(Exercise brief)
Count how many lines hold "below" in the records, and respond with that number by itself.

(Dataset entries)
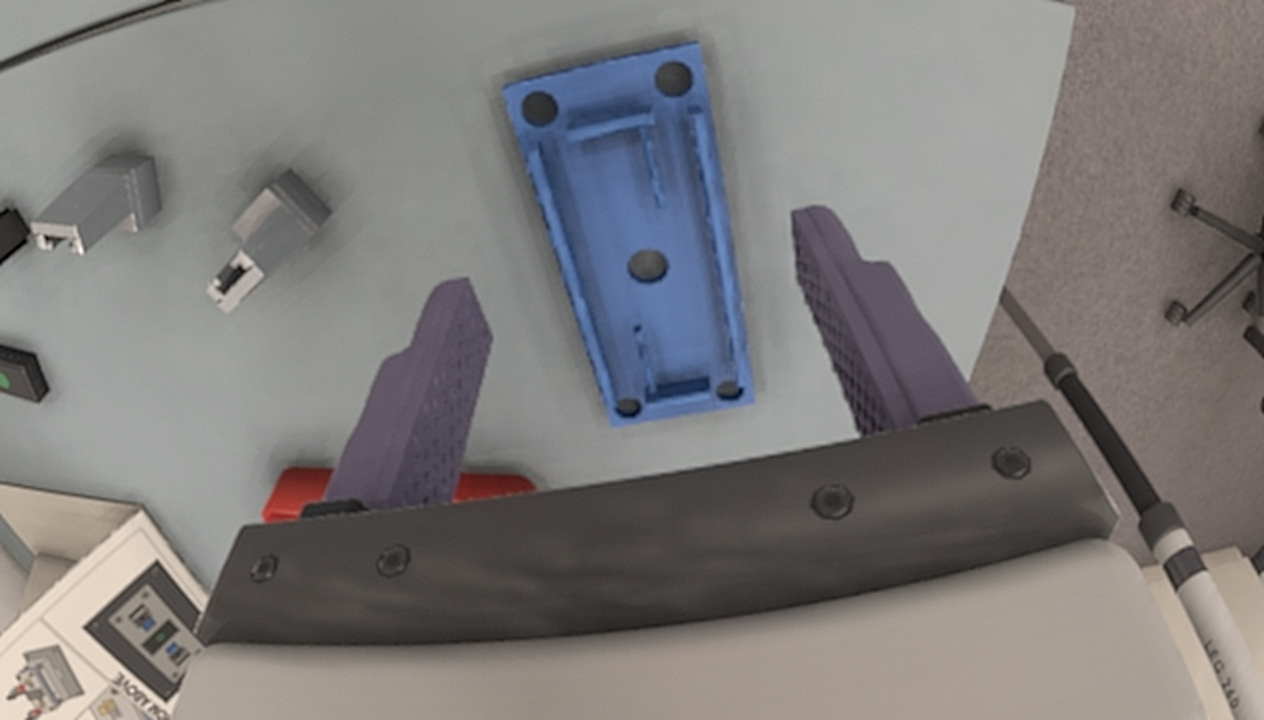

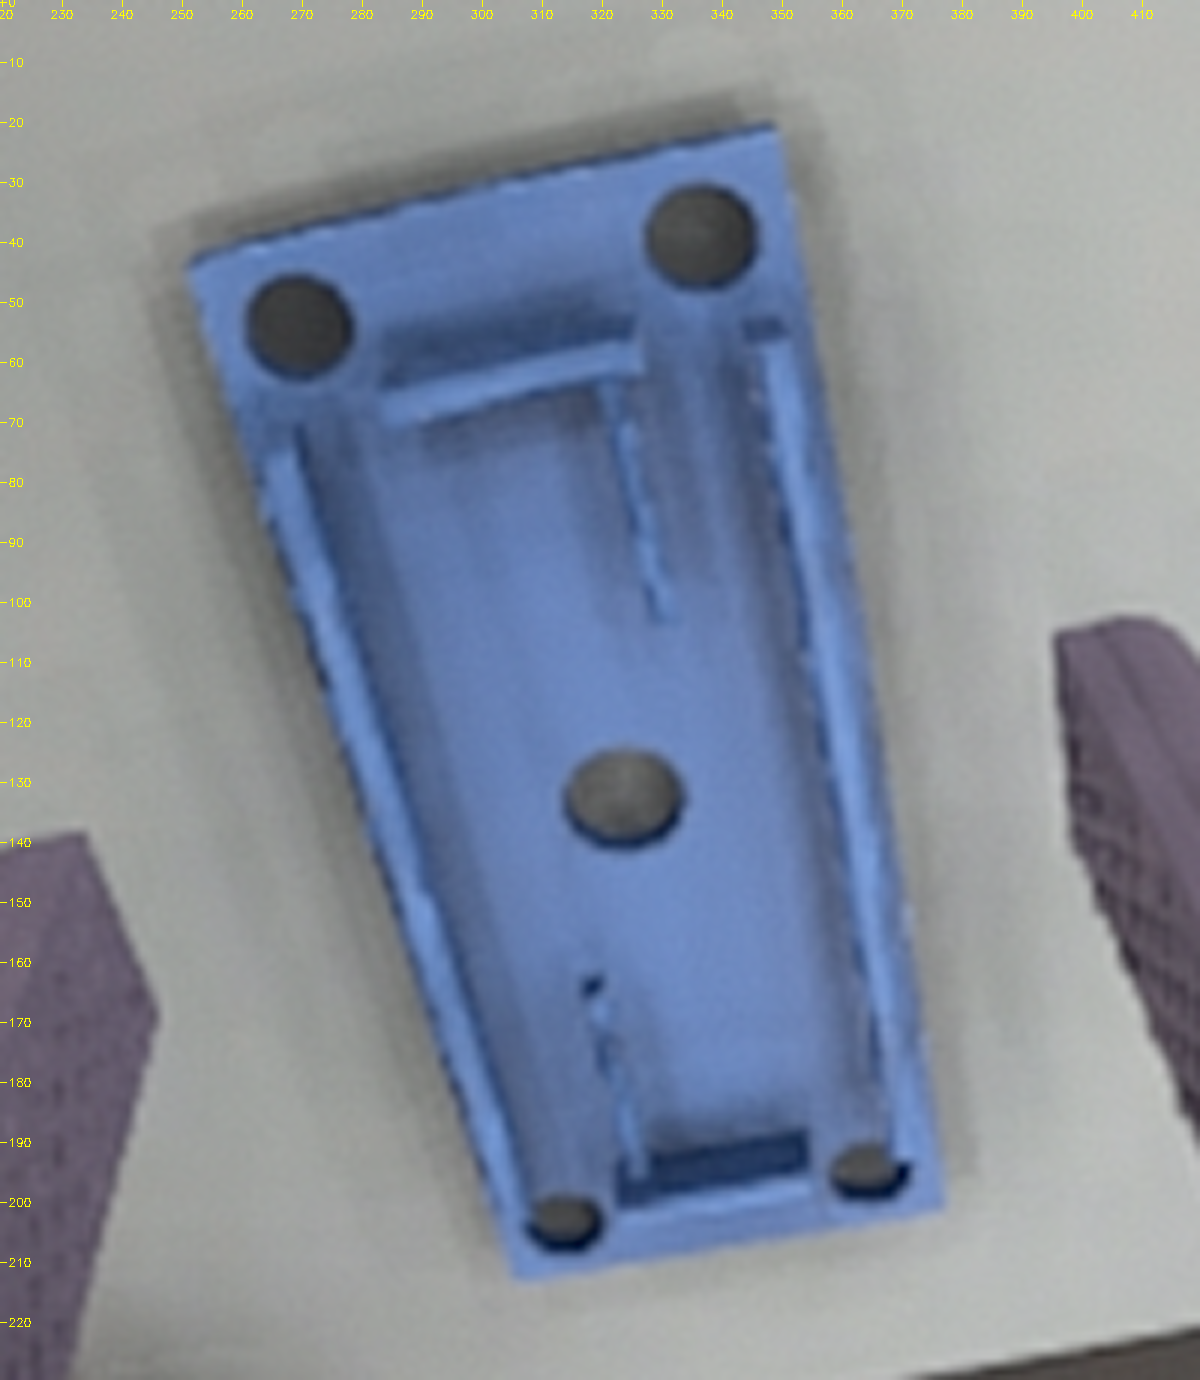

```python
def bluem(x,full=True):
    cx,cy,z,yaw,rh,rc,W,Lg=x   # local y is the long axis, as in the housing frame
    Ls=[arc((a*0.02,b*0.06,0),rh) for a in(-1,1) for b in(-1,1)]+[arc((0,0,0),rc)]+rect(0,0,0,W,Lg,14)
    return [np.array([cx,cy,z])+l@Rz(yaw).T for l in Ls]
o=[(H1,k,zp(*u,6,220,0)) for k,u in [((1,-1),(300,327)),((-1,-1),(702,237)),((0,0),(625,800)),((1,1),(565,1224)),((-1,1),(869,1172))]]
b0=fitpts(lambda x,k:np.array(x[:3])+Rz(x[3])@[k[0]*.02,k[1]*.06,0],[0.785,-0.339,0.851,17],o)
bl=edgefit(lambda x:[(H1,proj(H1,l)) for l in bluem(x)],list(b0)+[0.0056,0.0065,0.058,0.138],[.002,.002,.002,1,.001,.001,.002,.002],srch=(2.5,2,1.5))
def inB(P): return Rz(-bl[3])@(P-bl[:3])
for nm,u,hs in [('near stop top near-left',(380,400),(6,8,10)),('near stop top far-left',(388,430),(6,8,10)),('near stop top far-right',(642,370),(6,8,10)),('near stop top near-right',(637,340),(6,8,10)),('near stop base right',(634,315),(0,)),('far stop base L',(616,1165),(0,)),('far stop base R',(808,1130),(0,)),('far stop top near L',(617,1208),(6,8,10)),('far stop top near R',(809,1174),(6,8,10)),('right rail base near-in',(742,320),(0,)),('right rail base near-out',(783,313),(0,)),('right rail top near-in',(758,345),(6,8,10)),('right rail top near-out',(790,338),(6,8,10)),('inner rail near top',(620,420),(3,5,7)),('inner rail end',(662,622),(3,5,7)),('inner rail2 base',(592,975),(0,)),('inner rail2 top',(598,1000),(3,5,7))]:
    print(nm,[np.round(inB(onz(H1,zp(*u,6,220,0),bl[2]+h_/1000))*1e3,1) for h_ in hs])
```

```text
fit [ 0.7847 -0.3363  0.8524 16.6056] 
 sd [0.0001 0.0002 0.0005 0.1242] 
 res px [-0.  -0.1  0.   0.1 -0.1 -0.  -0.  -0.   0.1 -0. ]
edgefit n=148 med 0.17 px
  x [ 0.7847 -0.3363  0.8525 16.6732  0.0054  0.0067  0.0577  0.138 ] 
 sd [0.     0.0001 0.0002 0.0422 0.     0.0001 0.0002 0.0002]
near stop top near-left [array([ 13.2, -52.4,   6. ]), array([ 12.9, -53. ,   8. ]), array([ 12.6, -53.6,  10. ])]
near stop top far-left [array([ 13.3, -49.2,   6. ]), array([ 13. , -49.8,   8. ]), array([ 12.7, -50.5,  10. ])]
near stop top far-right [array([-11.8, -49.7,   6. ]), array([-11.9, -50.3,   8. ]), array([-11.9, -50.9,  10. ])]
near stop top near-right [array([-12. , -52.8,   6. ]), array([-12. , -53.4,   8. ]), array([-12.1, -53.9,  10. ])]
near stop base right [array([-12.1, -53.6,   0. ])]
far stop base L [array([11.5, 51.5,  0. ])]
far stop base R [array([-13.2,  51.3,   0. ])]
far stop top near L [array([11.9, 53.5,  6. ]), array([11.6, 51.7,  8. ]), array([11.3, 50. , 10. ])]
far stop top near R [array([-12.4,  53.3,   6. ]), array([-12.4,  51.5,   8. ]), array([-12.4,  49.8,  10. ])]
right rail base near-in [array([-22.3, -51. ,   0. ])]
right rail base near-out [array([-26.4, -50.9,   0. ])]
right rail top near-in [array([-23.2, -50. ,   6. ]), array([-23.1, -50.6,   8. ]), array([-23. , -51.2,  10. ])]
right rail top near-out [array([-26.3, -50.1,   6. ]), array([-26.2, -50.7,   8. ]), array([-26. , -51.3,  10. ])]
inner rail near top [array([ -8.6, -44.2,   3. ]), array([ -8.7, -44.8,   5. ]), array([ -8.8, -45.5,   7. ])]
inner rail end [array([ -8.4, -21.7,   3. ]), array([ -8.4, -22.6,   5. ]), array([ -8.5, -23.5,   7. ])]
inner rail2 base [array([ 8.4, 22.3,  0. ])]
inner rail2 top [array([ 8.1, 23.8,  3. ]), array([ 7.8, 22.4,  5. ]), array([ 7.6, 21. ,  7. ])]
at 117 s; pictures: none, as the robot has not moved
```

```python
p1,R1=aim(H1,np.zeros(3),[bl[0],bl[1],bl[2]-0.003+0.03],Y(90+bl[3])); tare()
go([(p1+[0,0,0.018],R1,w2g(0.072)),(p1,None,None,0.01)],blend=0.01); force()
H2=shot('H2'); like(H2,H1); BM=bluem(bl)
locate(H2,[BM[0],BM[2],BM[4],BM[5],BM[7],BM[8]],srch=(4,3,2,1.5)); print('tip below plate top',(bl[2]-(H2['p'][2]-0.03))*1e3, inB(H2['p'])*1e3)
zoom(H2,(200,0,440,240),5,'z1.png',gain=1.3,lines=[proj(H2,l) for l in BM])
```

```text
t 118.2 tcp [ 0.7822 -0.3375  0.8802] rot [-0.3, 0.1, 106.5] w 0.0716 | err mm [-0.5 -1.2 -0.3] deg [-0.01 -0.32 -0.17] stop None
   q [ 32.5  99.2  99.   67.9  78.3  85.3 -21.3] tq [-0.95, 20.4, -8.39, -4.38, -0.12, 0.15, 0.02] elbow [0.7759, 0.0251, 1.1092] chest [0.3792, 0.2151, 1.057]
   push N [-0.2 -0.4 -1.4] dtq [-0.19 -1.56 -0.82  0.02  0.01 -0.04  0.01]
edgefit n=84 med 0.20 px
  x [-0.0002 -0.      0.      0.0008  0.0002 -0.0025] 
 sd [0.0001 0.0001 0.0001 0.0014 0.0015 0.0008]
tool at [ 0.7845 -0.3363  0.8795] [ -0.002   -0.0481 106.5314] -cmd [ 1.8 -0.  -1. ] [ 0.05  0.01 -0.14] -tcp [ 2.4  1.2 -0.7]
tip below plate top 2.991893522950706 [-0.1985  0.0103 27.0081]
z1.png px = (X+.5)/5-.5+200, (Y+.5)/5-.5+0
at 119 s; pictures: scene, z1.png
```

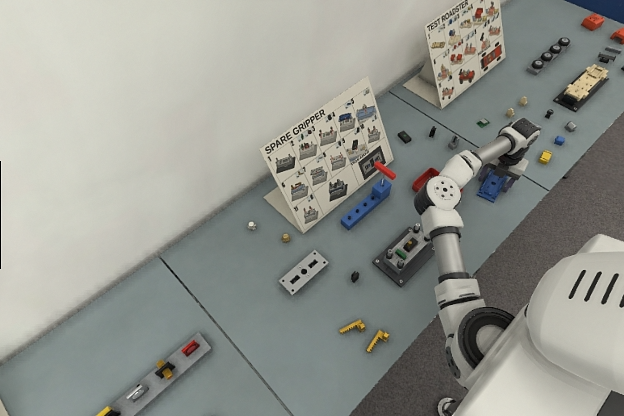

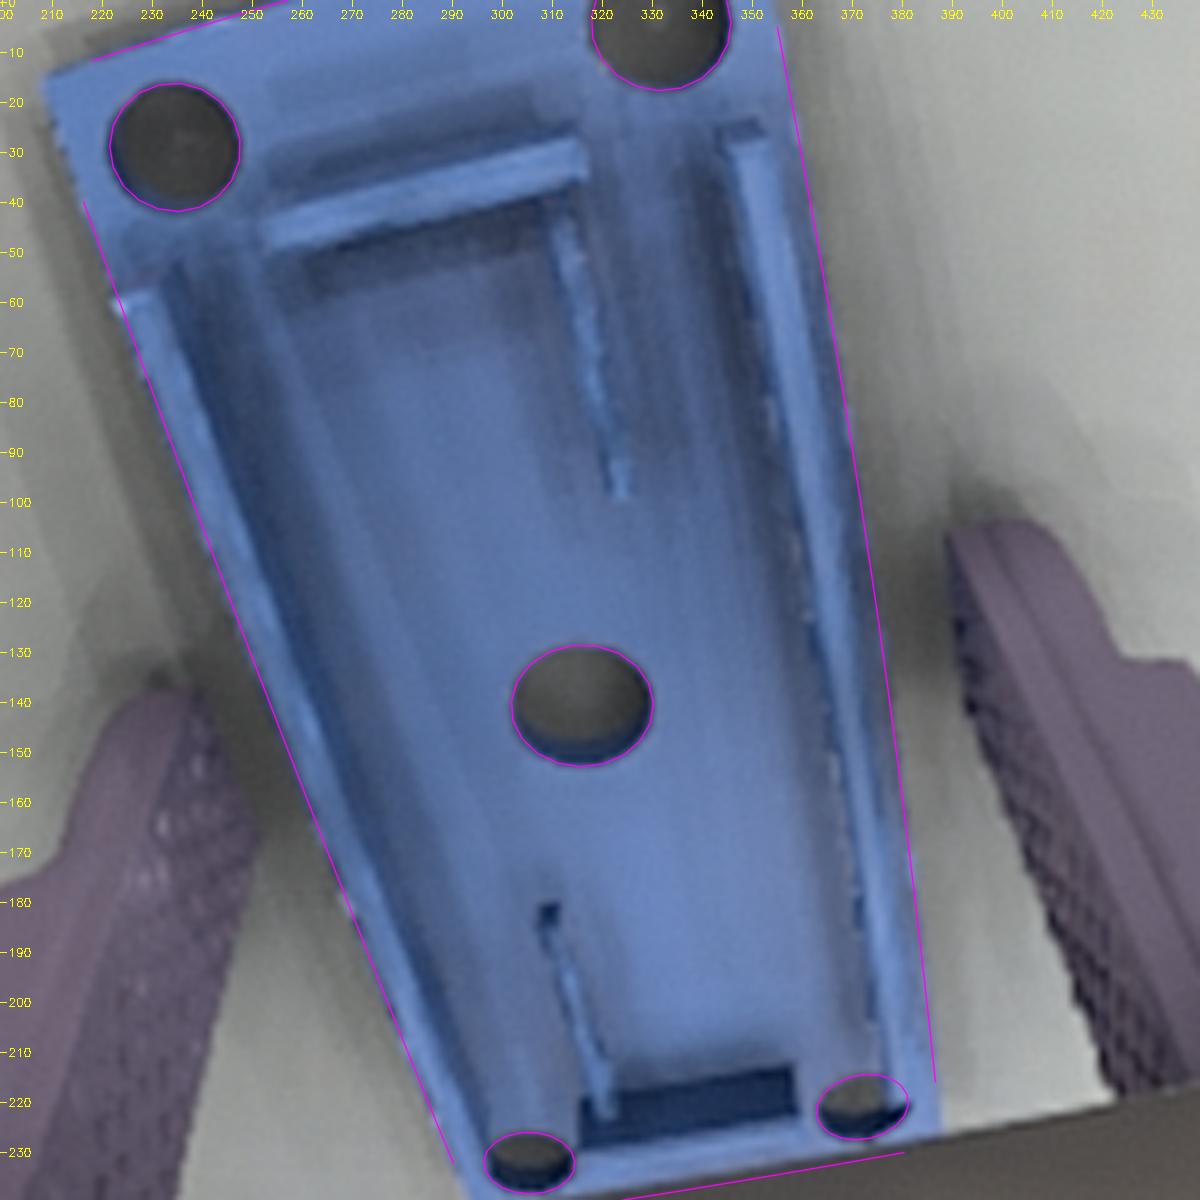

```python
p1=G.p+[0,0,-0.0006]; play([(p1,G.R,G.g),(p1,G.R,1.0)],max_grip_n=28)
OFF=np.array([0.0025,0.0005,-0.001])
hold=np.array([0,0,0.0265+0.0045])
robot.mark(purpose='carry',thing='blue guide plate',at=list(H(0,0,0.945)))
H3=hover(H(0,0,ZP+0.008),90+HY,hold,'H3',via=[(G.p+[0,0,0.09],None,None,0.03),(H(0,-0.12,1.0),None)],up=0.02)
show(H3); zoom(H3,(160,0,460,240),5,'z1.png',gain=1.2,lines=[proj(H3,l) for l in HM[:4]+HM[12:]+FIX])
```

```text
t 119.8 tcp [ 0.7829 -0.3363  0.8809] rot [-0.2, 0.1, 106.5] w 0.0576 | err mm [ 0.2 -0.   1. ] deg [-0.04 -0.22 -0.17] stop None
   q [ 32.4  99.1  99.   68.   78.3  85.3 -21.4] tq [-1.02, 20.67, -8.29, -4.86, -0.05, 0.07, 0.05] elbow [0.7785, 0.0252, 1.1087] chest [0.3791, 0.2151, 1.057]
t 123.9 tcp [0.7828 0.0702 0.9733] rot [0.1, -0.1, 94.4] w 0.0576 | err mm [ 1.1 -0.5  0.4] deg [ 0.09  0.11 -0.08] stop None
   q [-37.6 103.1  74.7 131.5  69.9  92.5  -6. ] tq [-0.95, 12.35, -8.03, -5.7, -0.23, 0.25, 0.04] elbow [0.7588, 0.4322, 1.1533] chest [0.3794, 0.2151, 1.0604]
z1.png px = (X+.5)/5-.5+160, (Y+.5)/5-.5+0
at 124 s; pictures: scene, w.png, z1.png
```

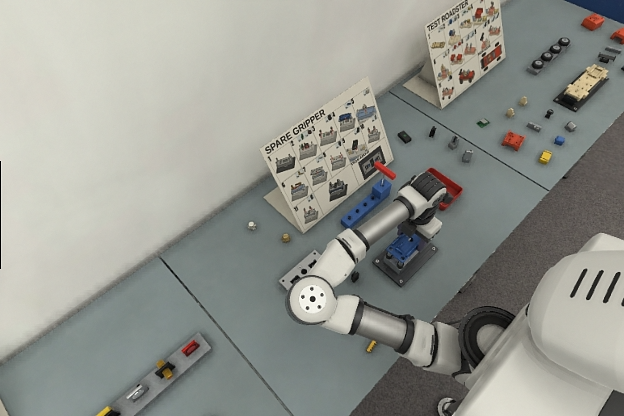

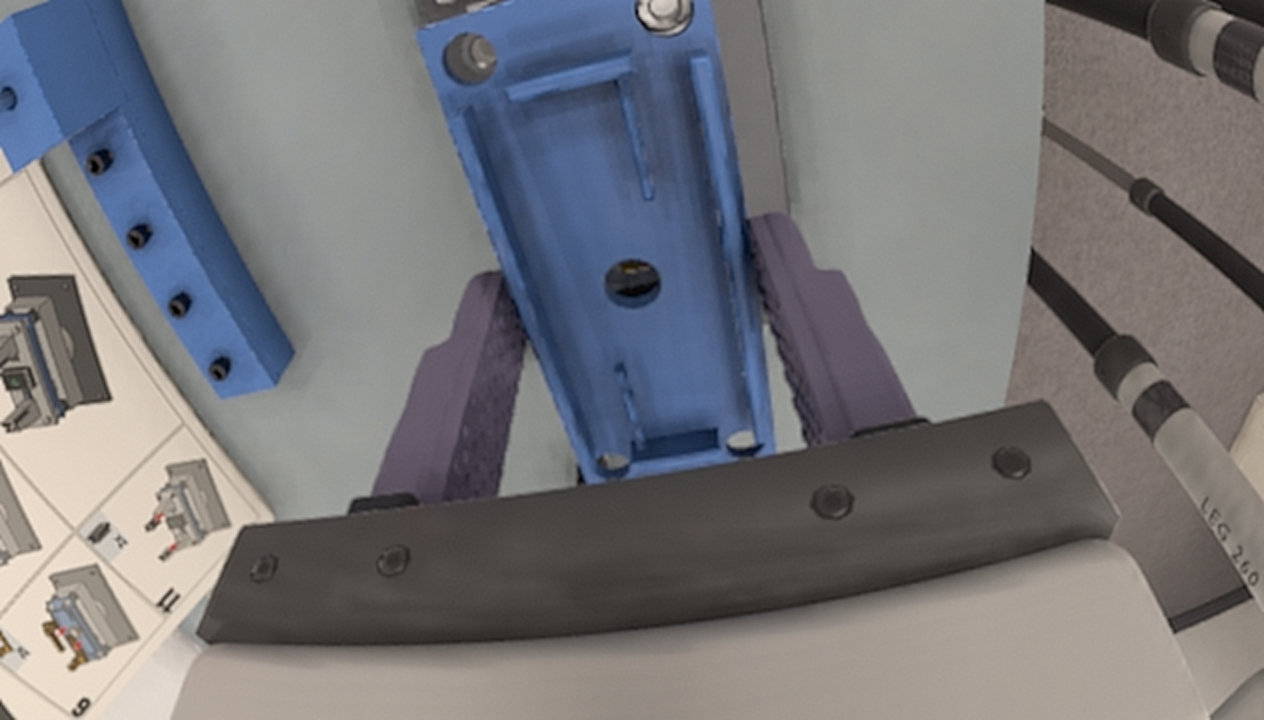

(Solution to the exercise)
2